How far has the GOP fallen from the days when Minnesota was Karl Rove’s prime example for the cascade of blue states poised to turn red and create a permanent Republican majority? A decade ago, Tim Pawlenty was governor, Norm Coleman had replaced the late Paul Wellstone in the US Senate, and Rove was touting Minnesota—which hadn’t voted for a Republican president in 37 years—as a battleground state. Today, Democrats control the state Legislature. They hold both US Senate seats, five of the state’s eight congressional seats, and every constitutional office—governor, lieutenant governor, attorney general, secretary of state, and state auditor.

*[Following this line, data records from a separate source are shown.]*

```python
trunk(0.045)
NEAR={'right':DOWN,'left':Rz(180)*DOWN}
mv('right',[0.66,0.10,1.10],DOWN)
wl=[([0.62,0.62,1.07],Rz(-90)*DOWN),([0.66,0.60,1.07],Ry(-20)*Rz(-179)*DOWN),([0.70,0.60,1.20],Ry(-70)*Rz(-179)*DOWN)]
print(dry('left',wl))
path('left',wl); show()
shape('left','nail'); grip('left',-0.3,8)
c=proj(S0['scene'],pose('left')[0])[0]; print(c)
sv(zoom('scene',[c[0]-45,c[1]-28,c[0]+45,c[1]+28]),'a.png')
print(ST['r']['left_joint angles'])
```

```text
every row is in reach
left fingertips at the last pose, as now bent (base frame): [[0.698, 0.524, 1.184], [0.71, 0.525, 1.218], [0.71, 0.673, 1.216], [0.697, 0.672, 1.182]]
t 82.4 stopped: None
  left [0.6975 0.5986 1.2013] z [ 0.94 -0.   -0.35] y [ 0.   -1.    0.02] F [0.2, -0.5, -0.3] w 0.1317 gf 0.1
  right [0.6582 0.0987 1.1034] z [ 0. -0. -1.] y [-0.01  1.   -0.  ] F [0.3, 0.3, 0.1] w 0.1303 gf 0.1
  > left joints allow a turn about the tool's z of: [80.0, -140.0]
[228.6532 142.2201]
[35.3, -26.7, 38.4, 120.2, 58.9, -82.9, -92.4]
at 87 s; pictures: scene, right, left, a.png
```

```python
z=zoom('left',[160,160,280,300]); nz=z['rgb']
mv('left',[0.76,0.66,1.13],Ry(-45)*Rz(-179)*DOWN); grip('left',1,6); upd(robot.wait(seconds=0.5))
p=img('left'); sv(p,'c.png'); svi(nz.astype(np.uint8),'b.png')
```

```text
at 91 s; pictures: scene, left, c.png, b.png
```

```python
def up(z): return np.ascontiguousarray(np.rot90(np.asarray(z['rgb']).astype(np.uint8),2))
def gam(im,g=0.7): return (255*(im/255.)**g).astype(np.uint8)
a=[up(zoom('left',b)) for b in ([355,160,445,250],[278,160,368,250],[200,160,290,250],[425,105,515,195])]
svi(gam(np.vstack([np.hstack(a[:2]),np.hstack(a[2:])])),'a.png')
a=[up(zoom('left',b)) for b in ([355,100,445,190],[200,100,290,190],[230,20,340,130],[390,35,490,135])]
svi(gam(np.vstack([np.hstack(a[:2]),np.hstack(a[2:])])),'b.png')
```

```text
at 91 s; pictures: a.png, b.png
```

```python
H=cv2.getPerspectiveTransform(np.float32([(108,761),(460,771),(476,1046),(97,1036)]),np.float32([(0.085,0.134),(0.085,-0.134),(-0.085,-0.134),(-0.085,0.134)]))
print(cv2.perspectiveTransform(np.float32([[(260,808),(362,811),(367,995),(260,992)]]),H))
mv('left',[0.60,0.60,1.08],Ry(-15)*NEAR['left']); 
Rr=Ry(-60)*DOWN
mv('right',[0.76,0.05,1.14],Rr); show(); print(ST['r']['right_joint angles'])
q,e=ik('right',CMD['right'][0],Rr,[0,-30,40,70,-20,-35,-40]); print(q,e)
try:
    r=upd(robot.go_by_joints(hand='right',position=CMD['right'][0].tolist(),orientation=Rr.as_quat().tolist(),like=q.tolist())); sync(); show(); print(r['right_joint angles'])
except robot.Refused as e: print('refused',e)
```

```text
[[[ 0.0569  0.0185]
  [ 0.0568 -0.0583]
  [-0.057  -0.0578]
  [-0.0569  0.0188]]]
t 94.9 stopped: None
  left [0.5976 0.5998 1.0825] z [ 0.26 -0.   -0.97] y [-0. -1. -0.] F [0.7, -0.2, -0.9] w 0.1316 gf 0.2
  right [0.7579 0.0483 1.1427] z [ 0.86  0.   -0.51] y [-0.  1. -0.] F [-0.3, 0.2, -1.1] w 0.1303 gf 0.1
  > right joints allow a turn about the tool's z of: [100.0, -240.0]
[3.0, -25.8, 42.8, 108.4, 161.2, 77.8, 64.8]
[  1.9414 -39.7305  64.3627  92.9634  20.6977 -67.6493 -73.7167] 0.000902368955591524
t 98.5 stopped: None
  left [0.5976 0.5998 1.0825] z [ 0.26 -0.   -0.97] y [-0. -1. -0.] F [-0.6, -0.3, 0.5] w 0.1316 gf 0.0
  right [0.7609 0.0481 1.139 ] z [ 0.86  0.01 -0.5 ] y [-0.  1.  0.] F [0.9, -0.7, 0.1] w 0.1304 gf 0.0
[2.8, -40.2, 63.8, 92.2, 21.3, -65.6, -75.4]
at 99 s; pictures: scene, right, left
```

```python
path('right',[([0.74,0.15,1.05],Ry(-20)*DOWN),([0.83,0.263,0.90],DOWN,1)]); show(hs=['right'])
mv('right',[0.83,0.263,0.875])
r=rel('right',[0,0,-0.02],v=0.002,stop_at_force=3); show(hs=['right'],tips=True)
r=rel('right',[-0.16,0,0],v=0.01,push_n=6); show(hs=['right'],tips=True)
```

In November, they defeated ballot measures to ban same-sex marriage and enact restrictive voter ID rules. And to top it all off, Rep. Michele Bachmann, the tea party torchbearer under investigation for ethics violations, announced in May that she would not seek reelection. “If you look at the history of our party since 1944, we’re at the apex of our political power,” gushes Ken Martin, the chairman of what in Minnesota is known as the Democratic-Farmer-Labor (DFL) Party.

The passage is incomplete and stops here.